The following review is about twice as long as one of my regular posts. The importance of Endo’s work and the message it conveys require this more thorough treatment.
Silence, the most famous of the historical novels by Shusaku Endo, has been making waves since its original publication in 1966. A number of adaptations have surfaced, including the 1971 film Chinmoku, an opera by the same title, and a film by Martin Scorsese, titled Silence, and slated for release in November, 2016.

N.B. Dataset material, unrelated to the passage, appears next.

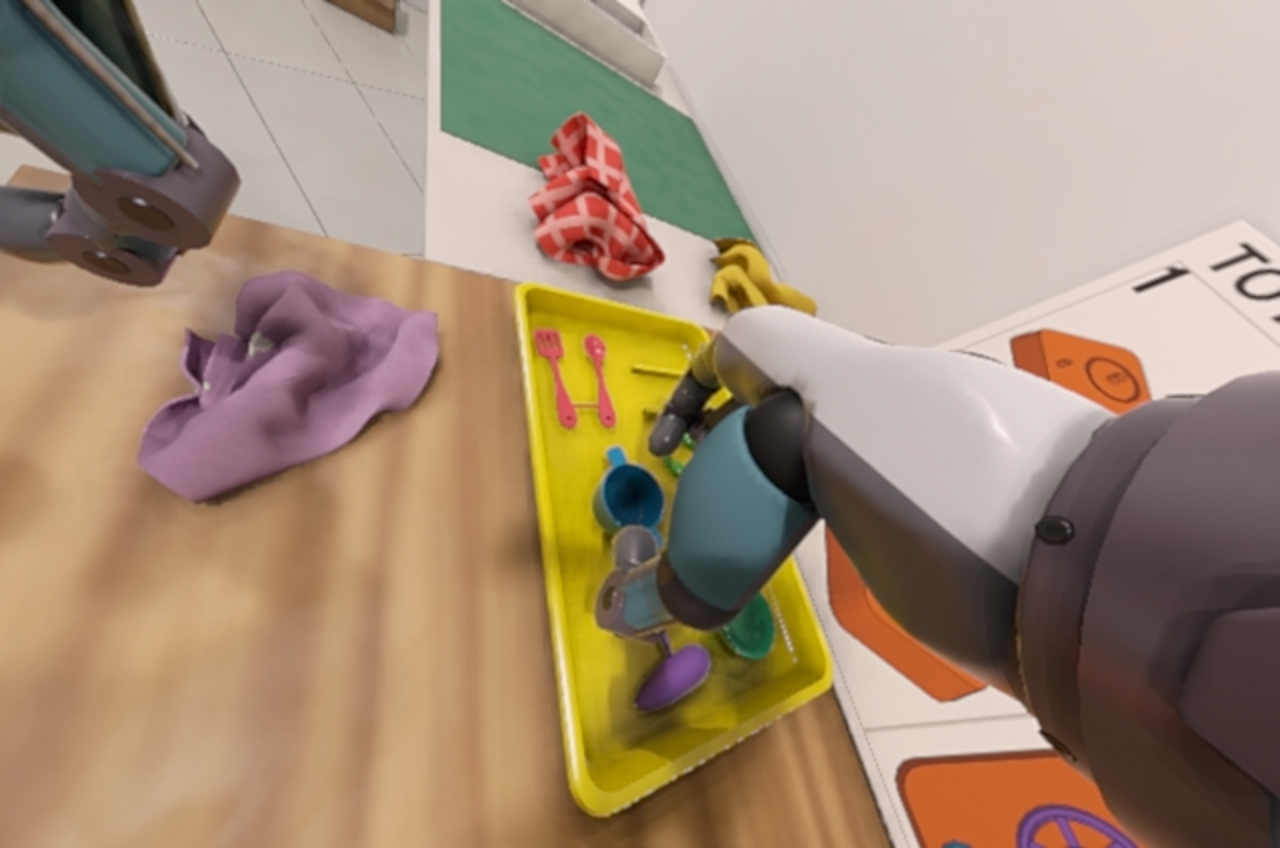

The story traces the slow painful descent of its central character, a Portuguese Jesuit priest named Sebastian Rodrigues, into the despair of suffering for the sake of Christ in 17th century Japan without the consolation of His voice, or a sense of His presence. Rodrigues and his fellow priest, Fr. Frncisco Garrpe have been sent to Japan to investigate the reported apostasy of a Jesuit priest named Ferreira, who has been serving there for more than thirty years.
Rodrigues and Garrpe are captured by Inoue, the magistrate of Chikugo. Inoue is an ancient samurai who delights in torturing Christians to pressure them to apostatize. The two missionaries are forced to watch Japanese believers being drowned, or hung upside down over a pit and slowly bled to death for their faith. Rodrigues’s idealized faith is shaken: Where is God in the midst of their intense suffering? Why does He refuse to speak? Where is the glory in such suffering?
Fr. Ferreira, who had indeed apostatized, tells Rodrigues that he can end the suffering of the Christians who are being tortured by publicly trampling on a fumie, a carved image of Christ.
Spoiler Alert – I’m about to reveal the climactic moment in the book. Stop reading if you intend to read Silence and don’t want to know how things turn out.
Rodrigues has no trouble suffering for his own faith, but he is haunted by the prospect of causing others to suffer by refusing to apostatize. As he looks upon the fumie, his foot aching at the prospect of trampling the divine image, and with the moans of agony rising from the throats of Christians ringing in his ears, Christ speaks to him from the image:
“Trample. Trample. I more than anyone know of the pain in your foot. Trample. It was to be trampled on by men that I was born into this world. It was to share men’s pain that I carried my cross.”
Rodrigues places his foot on the fumie, saving the Christians. Later, Rodrigues comes to know a deeper love of Christ than would have been possible apart from his apostasy.
Endo’s Christ is, despite His silence through most of the book, no passive observer of suffering, but an active participant in the suffering of those who follow Him.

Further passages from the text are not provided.